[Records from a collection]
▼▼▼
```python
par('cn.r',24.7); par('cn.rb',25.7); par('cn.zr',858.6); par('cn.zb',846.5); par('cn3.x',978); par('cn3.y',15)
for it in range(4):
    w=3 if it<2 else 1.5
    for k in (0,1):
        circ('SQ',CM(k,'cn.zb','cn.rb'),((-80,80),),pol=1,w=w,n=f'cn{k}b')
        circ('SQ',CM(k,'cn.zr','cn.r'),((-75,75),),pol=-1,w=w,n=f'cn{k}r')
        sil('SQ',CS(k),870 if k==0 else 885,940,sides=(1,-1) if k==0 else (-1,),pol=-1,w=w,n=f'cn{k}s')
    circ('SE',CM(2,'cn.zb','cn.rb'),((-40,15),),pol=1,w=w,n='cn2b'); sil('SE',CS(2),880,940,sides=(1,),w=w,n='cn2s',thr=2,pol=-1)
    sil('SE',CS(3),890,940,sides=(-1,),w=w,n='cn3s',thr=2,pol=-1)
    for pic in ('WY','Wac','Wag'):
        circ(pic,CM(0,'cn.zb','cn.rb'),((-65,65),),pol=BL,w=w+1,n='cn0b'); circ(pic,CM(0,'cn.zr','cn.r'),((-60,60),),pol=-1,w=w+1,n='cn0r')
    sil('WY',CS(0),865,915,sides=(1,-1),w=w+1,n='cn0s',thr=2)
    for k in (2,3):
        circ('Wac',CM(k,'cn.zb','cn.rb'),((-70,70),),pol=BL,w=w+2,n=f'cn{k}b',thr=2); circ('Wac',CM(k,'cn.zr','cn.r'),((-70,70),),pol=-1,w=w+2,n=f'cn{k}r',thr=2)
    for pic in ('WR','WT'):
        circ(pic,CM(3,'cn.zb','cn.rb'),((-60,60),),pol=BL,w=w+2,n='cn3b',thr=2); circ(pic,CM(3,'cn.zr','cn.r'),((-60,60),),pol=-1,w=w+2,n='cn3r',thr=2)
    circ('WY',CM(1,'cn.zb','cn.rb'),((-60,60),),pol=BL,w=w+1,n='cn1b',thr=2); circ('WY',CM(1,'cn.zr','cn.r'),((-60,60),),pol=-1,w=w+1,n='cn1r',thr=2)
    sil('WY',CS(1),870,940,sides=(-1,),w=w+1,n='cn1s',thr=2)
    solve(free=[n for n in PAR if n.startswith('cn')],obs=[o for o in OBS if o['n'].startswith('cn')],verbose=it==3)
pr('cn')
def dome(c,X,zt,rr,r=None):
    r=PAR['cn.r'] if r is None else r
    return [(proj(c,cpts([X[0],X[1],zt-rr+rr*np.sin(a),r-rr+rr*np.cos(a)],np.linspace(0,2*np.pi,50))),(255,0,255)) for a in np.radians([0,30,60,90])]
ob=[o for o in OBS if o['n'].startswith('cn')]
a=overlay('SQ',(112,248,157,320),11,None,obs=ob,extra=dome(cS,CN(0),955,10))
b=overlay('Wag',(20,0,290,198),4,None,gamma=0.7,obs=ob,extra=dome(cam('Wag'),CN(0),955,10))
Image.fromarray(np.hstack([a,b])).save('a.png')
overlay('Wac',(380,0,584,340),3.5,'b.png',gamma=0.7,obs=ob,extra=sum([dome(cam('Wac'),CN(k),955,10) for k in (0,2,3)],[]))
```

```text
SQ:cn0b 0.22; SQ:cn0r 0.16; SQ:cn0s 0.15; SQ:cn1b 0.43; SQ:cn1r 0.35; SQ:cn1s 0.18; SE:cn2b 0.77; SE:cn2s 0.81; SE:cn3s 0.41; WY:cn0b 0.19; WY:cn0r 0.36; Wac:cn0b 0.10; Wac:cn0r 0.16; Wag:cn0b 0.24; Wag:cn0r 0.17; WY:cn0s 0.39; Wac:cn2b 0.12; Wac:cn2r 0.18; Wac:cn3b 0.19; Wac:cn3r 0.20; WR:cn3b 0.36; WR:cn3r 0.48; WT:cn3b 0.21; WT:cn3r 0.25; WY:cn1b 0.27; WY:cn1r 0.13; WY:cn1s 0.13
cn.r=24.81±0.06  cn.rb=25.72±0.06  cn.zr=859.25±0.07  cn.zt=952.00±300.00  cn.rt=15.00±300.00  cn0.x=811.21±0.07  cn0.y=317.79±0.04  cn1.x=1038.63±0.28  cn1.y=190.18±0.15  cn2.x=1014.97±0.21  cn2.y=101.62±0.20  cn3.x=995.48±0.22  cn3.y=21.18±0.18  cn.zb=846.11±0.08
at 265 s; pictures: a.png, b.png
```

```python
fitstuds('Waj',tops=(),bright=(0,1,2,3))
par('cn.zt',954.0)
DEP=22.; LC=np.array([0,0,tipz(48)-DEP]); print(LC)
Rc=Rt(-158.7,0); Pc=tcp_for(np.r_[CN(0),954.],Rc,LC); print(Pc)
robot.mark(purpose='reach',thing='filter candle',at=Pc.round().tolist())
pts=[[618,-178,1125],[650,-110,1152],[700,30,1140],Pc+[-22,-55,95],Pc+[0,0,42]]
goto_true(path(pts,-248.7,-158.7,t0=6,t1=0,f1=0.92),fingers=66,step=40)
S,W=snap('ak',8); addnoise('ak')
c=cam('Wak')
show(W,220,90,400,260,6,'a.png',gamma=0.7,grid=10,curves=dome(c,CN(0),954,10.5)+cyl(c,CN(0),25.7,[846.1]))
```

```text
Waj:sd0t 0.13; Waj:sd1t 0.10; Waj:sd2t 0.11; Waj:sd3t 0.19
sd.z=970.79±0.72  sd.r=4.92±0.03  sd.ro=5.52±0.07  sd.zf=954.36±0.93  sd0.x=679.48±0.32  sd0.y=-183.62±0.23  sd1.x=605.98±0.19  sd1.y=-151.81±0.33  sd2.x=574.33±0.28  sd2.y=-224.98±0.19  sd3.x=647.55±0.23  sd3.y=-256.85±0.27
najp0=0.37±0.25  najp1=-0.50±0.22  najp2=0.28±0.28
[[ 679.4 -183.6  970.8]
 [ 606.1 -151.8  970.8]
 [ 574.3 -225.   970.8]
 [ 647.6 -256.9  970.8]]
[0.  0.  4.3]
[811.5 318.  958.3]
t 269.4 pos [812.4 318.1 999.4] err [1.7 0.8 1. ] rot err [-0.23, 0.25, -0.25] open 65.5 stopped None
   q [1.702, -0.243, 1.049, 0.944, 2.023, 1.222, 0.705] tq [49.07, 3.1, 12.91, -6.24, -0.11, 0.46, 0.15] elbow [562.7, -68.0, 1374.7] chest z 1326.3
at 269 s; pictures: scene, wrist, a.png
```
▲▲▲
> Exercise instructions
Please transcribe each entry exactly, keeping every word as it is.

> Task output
```python
par('cn.r',24.7); par('cn.rb',25.7); par('cn.zr',858.6); par('cn.zb',846.5); par('cn3.x',978); par('cn3.y',15)
for it in range(4):
    w=3 if it<2 else 1.5
    for k in (0,1):
        circ('SQ',CM(k,'cn.zb','cn.rb'),((-80,80),),pol=1,w=w,n=f'cn{k}b')
        circ('SQ',CM(k,'cn.zr','cn.r'),((-75,75),),pol=-1,w=w,n=f'cn{k}r')
        sil('SQ',CS(k),870 if k==0 else 885,940,sides=(1,-1) if k==0 else (-1,),pol=-1,w=w,n=f'cn{k}s')
    circ('SE',CM(2,'cn.zb','cn.rb'),((-40,15),),pol=1,w=w,n='cn2b'); sil('SE',CS(2),880,940,sides=(1,),w=w,n='cn2s',thr=2,pol=-1)
    sil('SE',CS(3),890,940,sides=(-1,),w=w,n='cn3s',thr=2,pol=-1)
    for pic in ('WY','Wac','Wag'):
        circ(pic,CM(0,'cn.zb','cn.rb'),((-65,65),),pol=BL,w=w+1,n='cn0b'); circ(pic,CM(0,'cn.zr','cn.r'),((-60,60),),pol=-1,w=w+1,n='cn0r')
    sil('WY',CS(0),865,915,sides=(1,-1),w=w+1,n='cn0s',thr=2)
    for k in (2,3):
        circ('Wac',CM(k,'cn.zb','cn.rb'),((-70,70),),pol=BL,w=w+2,n=f'cn{k}b',thr=2); circ('Wac',CM(k,'cn.zr','cn.r'),((-70,70),),pol=-1,w=w+2,n=f'cn{k}r',thr=2)
    for pic in ('WR','WT'):
        circ(pic,CM(3,'cn.zb','cn.rb'),((-60,60),),pol=BL,w=w+2,n='cn3b',thr=2); circ(pic,CM(3,'cn.zr','cn.r'),((-60,60),),pol=-1,w=w+2,n='cn3r',thr=2)
    circ('WY',CM(1,'cn.zb','cn.rb'),((-60,60),),pol=BL,w=w+1,n='cn1b',thr=2); circ('WY',CM(1,'cn.zr','cn.r'),((-60,60),),pol=-1,w=w+1,n='cn1r',thr=2)
    sil('WY',CS(1),870,940,sides=(-1,),w=w+1,n='cn1s',thr=2)
    solve(free=[n for n in PAR if n.startswith('cn')],obs=[o for o in OBS if o['n'].startswith('cn')],verbose=it==3)
pr('cn')
def dome(c,X,zt,rr,r=None):
    r=PAR['cn.r'] if r is None else r
    return [(proj(c,cpts([X[0],X[1],zt-rr+rr*np.sin(a),r-rr+rr*np.cos(a)],np.linspace(0,2*np.pi,50))),(255,0,255)) for a in np.radians([0,30,60,90])]
ob=[o for o in OBS if o['n'].startswith('cn')]
a=overlay('SQ',(112,248,157,320),11,None,obs=ob,extra=dome(cS,CN(0),955,10))
b=overlay('Wag',(20,0,290,198),4,None,gamma=0.7,obs=ob,extra=dome(cam('Wag'),CN(0),955,10))
Image.fromarray(np.hstack([a,b])).save('a.png')
overlay('Wac',(380,0,584,340),3.5,'b.png',gamma=0.7,obs=ob,extra=sum([dome(cam('Wac'),CN(k),955,10) for k in (0,2,3)],[]))
```

```text
SQ:cn0b 0.22; SQ:cn0r 0.16; SQ:cn0s 0.15; SQ:cn1b 0.43; SQ:cn1r 0.35; SQ:cn1s 0.18; SE:cn2b 0.77; SE:cn2s 0.81; SE:cn3s 0.41; WY:cn0b 0.19; WY:cn0r 0.36; Wac:cn0b 0.10; Wac:cn0r 0.16; Wag:cn0b 0.24; Wag:cn0r 0.17; WY:cn0s 0.39; Wac:cn2b 0.12; Wac:cn2r 0.18; Wac:cn3b 0.19; Wac:cn3r 0.20; WR:cn3b 0.36; WR:cn3r 0.48; WT:cn3b 0.21; WT:cn3r 0.25; WY:cn1b 0.27; WY:cn1r 0.13; WY:cn1s 0.13
cn.r=24.81±0.06  cn.rb=25.72±0.06  cn.zr=859.25±0.07  cn.zt=952.00±300.00  cn.rt=15.00±300.00  cn0.x=811.21±0.07  cn0.y=317.79±0.04  cn1.x=1038.63±0.28  cn1.y=190.18±0.15  cn2.x=1014.97±0.21  cn2.y=101.62±0.20  cn3.x=995.48±0.22  cn3.y=21.18±0.18  cn.zb=846.11±0.08
at 265 s; pictures: a.png, b.png
```

```python
fitstuds('Waj',tops=(),bright=(0,1,2,3))
par('cn.zt',954.0)
DEP=22.; LC=np.array([0,0,tipz(48)-DEP]); print(LC)
Rc=Rt(-158.7,0); Pc=tcp_for(np.r_[CN(0),954.],Rc,LC); print(Pc)
robot.mark(purpose='reach',thing='filter candle',at=Pc.round().tolist())
pts=[[618,-178,1125],[650,-110,1152],[700,30,1140],Pc+[-22,-55,95],Pc+[0,0,42]]
goto_true(path(pts,-248.7,-158.7,t0=6,t1=0,f1=0.92),fingers=66,step=40)
S,W=snap('ak',8); addnoise('ak')
c=cam('Wak')
show(W,220,90,400,260,6,'a.png',gamma=0.7,grid=10,curves=dome(c,CN(0),954,10.5)+cyl(c,CN(0),25.7,[846.1]))
```

```text
Waj:sd0t 0.13; Waj:sd1t 0.10; Waj:sd2t 0.11; Waj:sd3t 0.19
sd.z=970.79±0.72  sd.r=4.92±0.03  sd.ro=5.52±0.07  sd.zf=954.36±0.93  sd0.x=679.48±0.32  sd0.y=-183.62±0.23  sd1.x=605.98±0.19  sd1.y=-151.81±0.33  sd2.x=574.33±0.28  sd2.y=-224.98±0.19  sd3.x=647.55±0.23  sd3.y=-256.85±0.27
najp0=0.37±0.25  najp1=-0.50±0.22  najp2=0.28±0.28
[[ 679.4 -183.6  970.8]
 [ 606.1 -151.8  970.8]
 [ 574.3 -225.   970.8]
 [ 647.6 -256.9  970.8]]
[0.  0.  4.3]
[811.5 318.  958.3]
t 269.4 pos [812.4 318.1 999.4] err [1.7 0.8 1. ] rot err [-0.23, 0.25, -0.25] open 65.5 stopped None
   q [1.702, -0.243, 1.049, 0.944, 2.023, 1.222, 0.705] tq [49.07, 3.1, 12.91, -6.24, -0.11, 0.46, 0.15] elbow [562.7, -68.0, 1374.7] chest z 1326.3
at 269 s; pictures: scene, wrist, a.png
```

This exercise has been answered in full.